Automatische Klassifikation von Produkten und Warengruppen

Machine Learning – Produkte und Warengruppen werden klassifiziert, um einordnen zu können, um was für ein Produkt es sich eigentlich handelt:

Ist das Butter oder Margarine?

Es gibt viele verschiedene, auch internationale, Organisationen, die Standards für solche Warengruppen- und Klassifikationssysteme bereitstellen, beispielsweise:

  • Global Product Classification (GPC)
  • eCl@ss
  • United Nations Standard Products and Services Code (UNSPSC)
  • FDA Product Classification

Die Standardisierung von Warengruppen hilft Unternehmen dabei, die Kommunikation sowohl intern, als auch zwischen den Unternehmen zu verbessern und Missverständnisse bzgl. der Art eines Produktes z.B. im Beschaffungsprozess zu vermeiden.
Typischerweise funktionieren diese Klassifikationssysteme so, dass jeder Warengruppe eine eindeutige Nummer oder ID zugeordnet wird. Oft wird eine Hierarchie von übergeordneten Kategorien angeboten, die den Anwender bei der Suche und Auswahl der Warengruppe unterstützt.

An einem einfachen Beispiel (Butter und Margarine) lässt sich das Zuordnen einer Kategorie veranschaulichen:

Man erkennt an diesem Beispiel deutlich, dass sich die Kategorien der unterschiedlichen Systeme nicht immer ein-zu-eins aufeinander abbilden lassen. Die Granularität und die Vollständigkeit der Warengruppen sind oft unterschiedlich ausgeprägt. So fehlt z.B. in UNSPSC die Kategorie „Butter“, während es in eCl@ss keine Kategorie „Margarine“ gibt.

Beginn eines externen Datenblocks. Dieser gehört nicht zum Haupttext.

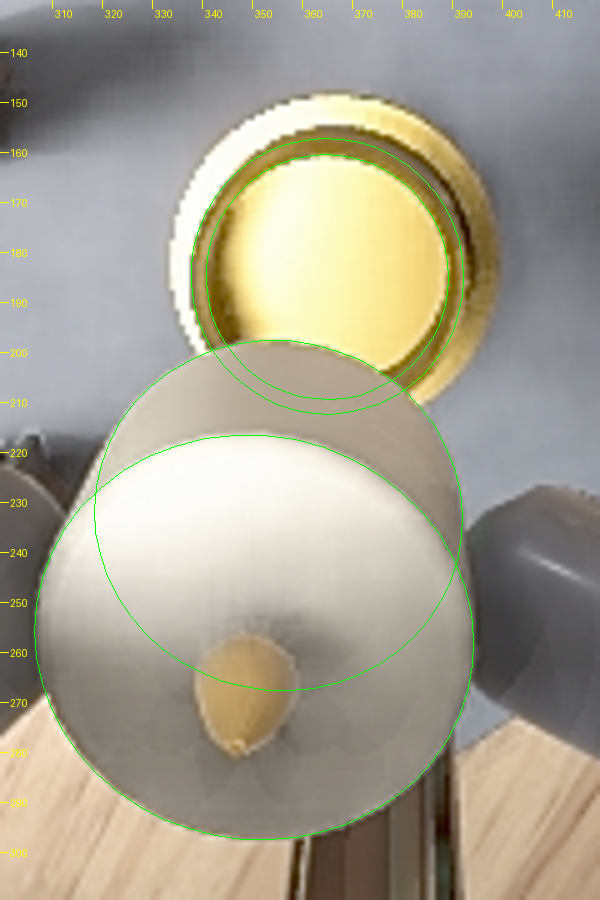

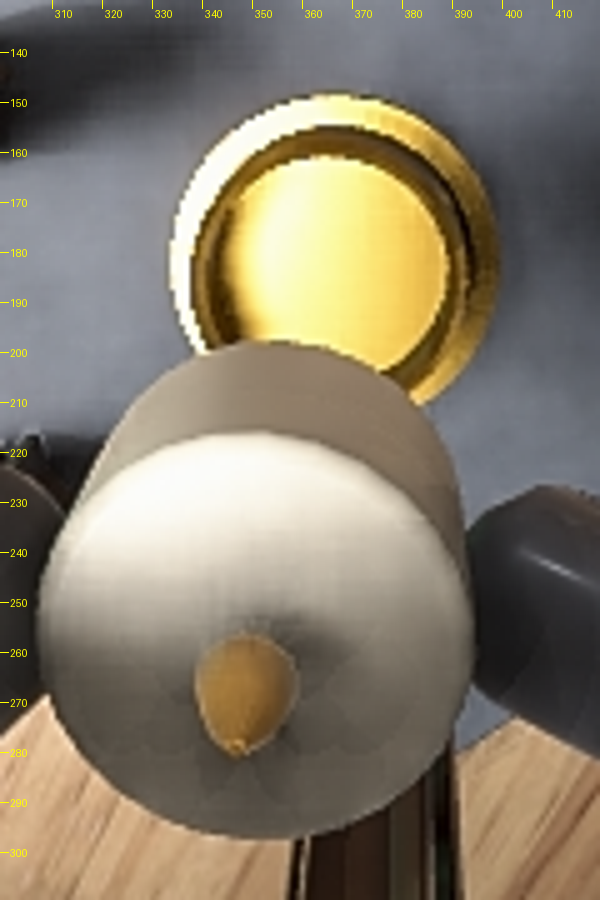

Um eine große Anzahl von Artikeln jeweils einer Kategorie des Klassifikationssystems zuzuordnen, wäre in vielen Fällen ein erheblicher manueller Aufwand nötig. Jeder Artikeldatensatz muss angeschaut und von Hand der passenden Nummer zugeordnet werden. Sollen mehrere Warengruppensysteme (z.B. GPC, eCl@ss, UNSPSC wie in dem Beispiel oben) gepflegt werden, so müssen entsprechend mehrere dieser Nummern herausgesucht und zugeordnet werden. Bei manchen Kunden besteht die Herausforderung darin, sehr viele Artikel auf einmal zu klassifizieren, bei anderen Kunden muss gewährleistet werden, dass ein kontinuierlicher Strom von neuen Artikeldatensätzen möglichst zeitnah klassifiziert wird. Bei einigen Kunden wird sogar beides benötigt.

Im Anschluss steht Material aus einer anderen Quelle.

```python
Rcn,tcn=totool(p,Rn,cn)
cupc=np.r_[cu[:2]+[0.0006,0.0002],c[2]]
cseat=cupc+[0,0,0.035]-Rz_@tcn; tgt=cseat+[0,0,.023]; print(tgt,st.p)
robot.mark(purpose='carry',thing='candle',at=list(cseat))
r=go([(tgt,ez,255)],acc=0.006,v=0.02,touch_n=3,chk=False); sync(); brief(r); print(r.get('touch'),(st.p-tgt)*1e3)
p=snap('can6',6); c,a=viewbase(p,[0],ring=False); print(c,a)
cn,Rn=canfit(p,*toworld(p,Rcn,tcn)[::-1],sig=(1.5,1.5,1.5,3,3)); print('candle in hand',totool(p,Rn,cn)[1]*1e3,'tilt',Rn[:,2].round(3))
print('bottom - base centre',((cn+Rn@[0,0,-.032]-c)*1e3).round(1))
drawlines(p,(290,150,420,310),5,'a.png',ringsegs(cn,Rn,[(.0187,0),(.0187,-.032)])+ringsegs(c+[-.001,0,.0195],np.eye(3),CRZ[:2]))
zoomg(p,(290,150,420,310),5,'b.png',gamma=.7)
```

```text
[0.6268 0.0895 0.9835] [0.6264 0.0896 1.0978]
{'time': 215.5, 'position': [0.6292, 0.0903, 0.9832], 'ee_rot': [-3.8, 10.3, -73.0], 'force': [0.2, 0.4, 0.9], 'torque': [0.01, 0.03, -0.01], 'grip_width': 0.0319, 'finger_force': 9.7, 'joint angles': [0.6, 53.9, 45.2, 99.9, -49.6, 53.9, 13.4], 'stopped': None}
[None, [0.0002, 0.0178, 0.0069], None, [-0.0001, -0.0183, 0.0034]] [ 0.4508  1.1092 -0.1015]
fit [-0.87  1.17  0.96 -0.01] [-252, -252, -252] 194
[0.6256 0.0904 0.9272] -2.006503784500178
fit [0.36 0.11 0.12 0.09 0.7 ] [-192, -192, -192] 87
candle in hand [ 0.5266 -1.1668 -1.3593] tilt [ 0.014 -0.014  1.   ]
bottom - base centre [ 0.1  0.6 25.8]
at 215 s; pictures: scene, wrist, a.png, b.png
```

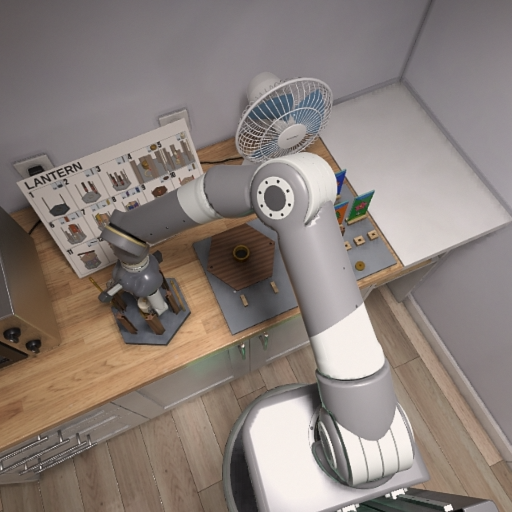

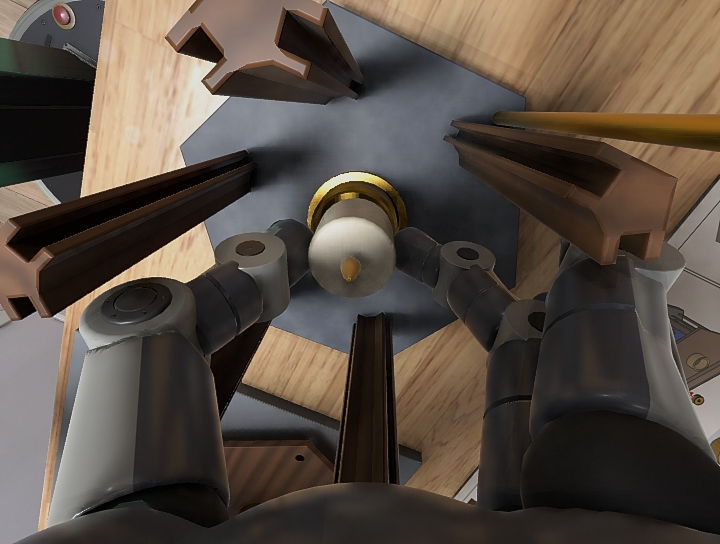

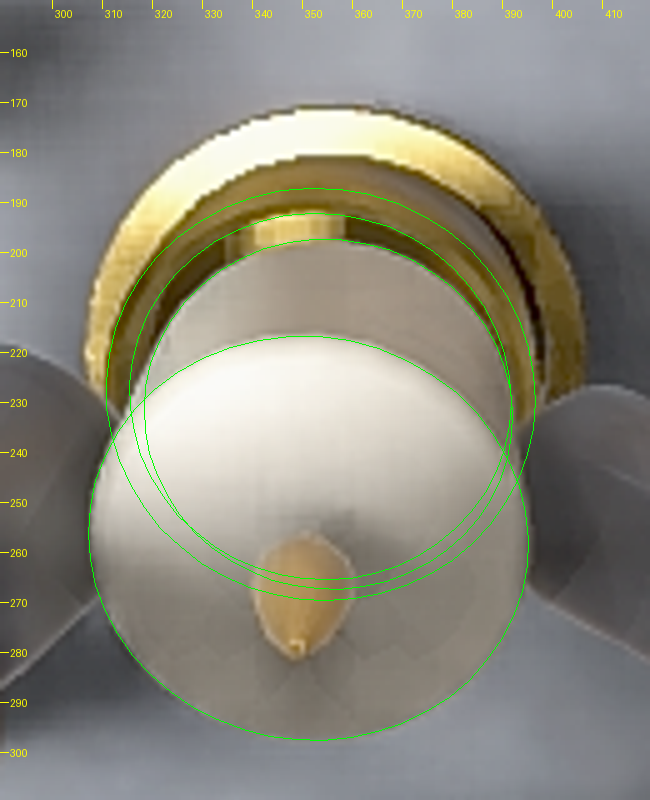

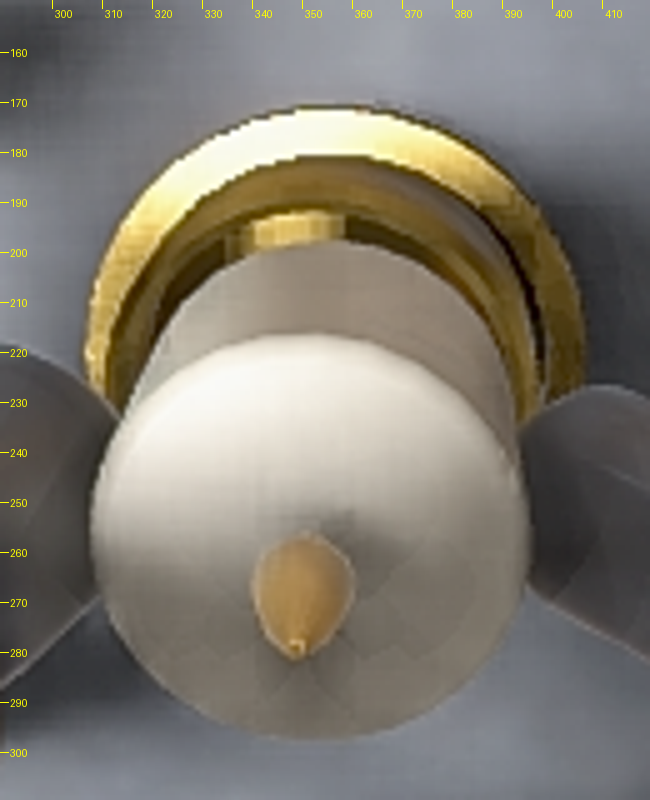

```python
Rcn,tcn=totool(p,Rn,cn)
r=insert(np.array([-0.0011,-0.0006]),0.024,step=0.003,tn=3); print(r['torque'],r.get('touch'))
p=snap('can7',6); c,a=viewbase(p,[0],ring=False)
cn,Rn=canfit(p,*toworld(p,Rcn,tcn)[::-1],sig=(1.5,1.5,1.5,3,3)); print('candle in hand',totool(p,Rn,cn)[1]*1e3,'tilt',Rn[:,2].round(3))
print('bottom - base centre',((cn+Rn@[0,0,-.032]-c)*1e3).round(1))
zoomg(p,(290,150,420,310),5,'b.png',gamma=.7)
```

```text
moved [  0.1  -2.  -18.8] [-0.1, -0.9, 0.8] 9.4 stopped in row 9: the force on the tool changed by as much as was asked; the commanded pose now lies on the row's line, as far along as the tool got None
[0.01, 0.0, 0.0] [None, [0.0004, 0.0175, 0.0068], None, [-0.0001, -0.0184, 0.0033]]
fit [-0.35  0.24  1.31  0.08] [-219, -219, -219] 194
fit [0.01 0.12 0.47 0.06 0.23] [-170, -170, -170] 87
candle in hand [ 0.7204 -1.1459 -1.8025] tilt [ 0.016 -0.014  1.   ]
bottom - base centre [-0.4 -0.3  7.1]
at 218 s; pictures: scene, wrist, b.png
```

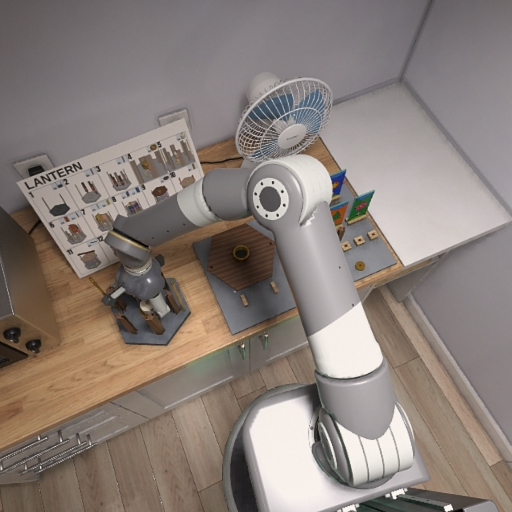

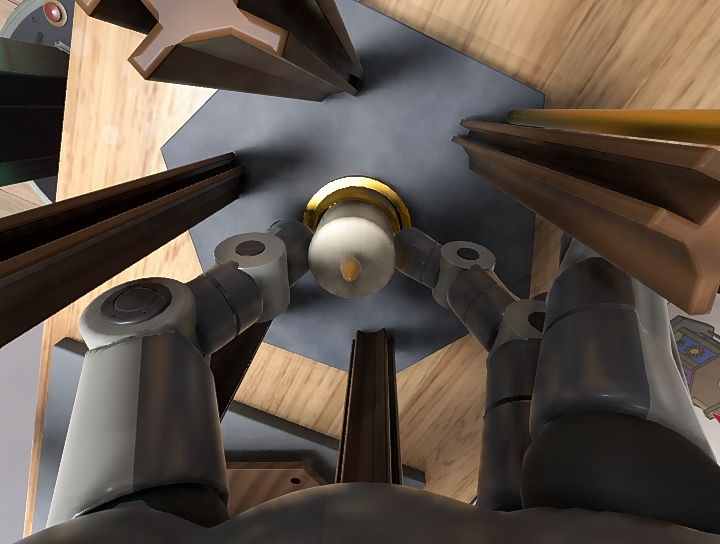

An dieser Stelle kommt der Service b-classified zum Einsatz: Anstatt alle Artikel manuell zu klassifizieren, wird nur noch eine vergleichsweise kleine Teilmenge des Sortiments, die sogenannte Trainingsmenge, betrachtet. Die Trainingsmenge wird einmal manuell klassifiziert, dann in den Service b-classified hochgeladen und dort ausgewertet. Auf Basis dieser Auswertung und dem daraus „erlernten“ Modell, kann b-classified fortan selbständig beliebige weitere Artikel klassifizieren. Auch ein kontinuierlicher Strom von Artikeln kann damit automatisch, also sehr schnell und ohne weitere manuelle Arbeit, klassifiziert werden. Der einmalige Aufwand, zu Beginn die Trainingsmenge händisch zu klassifizieren, beträgt nur einen Bruchteil dessen, was andernfalls für das manuelle Klassifizieren der gesamten Artikelmenge notwendig gewesen wäre.

In diesem konkreten Anwendungsfall können mit dem Einsatz von Machine Learning Zeit- und Kosteneinsparungen bei der Klassifizierung von Produkten erzielt und auch nachvollziehbar transparent dargestellt werden.